Les sages-femmes devraient s'enquérir du statut de leurs patientes vis-à-vis de la varicelle, en sachant que plus de 90 % de celles qui pensent ne pas avoir eu la maladie sont en réalité protégées. De ce fait, l'absence d'antécédent chez une personne à risque devrait conduire à un contrôle sérologique et une vaccination des femmes séronégatives. Il est rappelé que la vaccination est contre-indiquée pendant la grossesse. Toute grossesse doit être évitée dans le mois suivant la vaccination. Il convient de conseiller aux femmes ayant l'intention de débuter une grossesse de différer leur projet. Dans toutes ces indications, le schéma vaccinal comporte l'administration de 2 doses espacées de 4 à 8 semaines ou de 6 à 10 semaines selon le vaccin utilisé.

Sécurité, traçabilité et mise en oeuvre des vaccinations réalisées par les sages-femmes

Toute injection vaccinale doit pouvoir être tracée. Celle-ci doit être reportée (numéro de lot du vaccin compris) dans le dossier médical de la patiente ainsi que dans son carnet de vaccination que chacun devrait posséder (notamment celui édité par l'INPES, idéalement un carnet de vaccination électronique).
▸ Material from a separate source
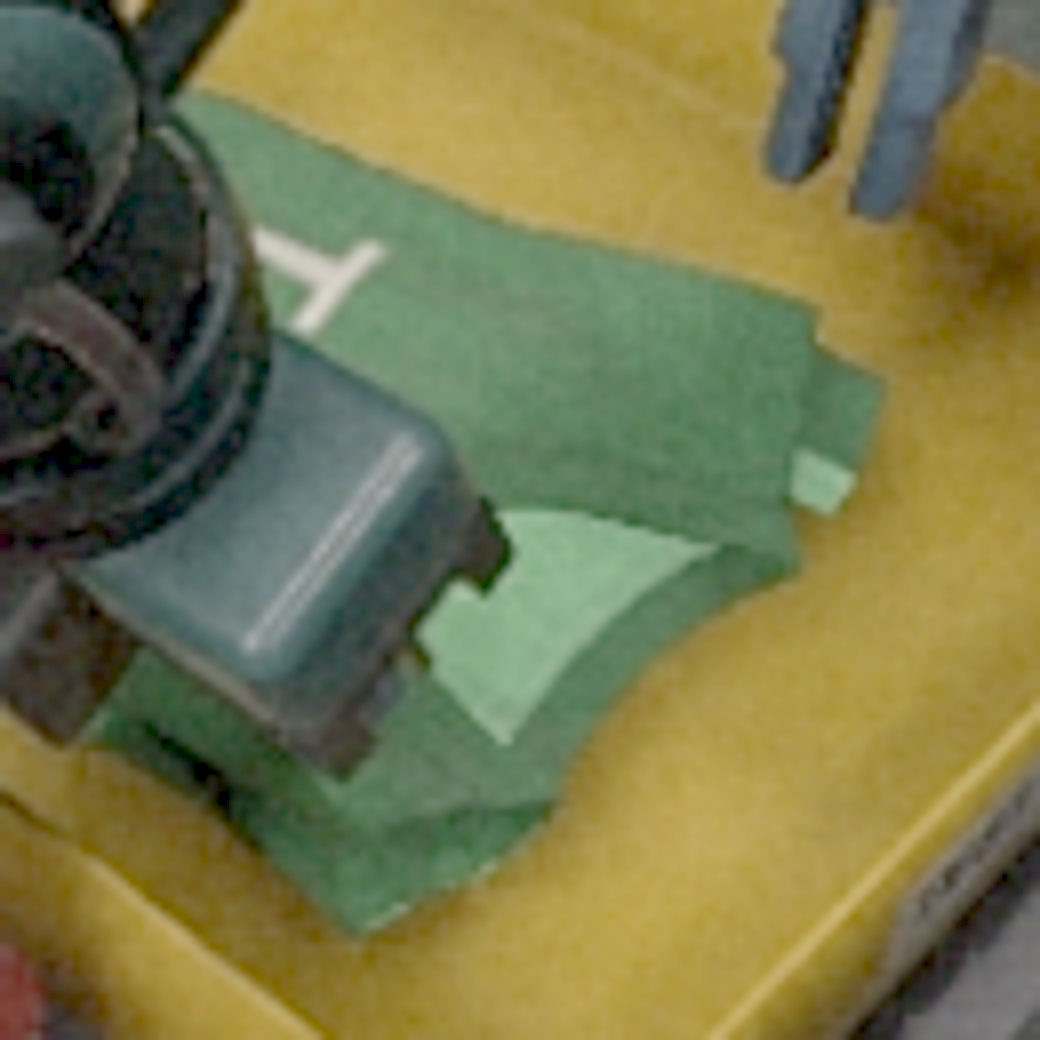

Concernant la vaccination de l'entourage, un dossier médical mentionnant en particulier l'absence de contre-indication, devra être ouvert pour chacune des personnes vaccinées et partagé avec le médecin traitant.
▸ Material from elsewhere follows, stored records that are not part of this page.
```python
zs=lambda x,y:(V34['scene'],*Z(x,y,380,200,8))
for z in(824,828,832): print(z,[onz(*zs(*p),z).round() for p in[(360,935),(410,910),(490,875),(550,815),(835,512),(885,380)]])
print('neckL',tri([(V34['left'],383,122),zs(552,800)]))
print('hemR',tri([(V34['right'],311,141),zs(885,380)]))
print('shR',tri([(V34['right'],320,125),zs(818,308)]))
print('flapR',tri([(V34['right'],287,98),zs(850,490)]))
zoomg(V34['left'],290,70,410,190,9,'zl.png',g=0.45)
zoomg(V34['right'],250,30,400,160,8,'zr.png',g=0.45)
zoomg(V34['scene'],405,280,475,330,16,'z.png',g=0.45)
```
Des propositions de mesures d'accompagnement susceptibles de faciliter la pratique complètent l'avis :

  • Allongement de la période durant laquelle la sage-femme peut intervenir dans la famille jusqu'à deux mois après l'accouchement. Cette mesure permettrait de faciliter la vaccination de l'entourage par les sages-femmes.
  • Nécessité d'une formation à la vaccination de qualité pour les sages-femmes, tant au niveau de la formation initiale que de la formation continue.

Source : Haut Conseil de la santé publique.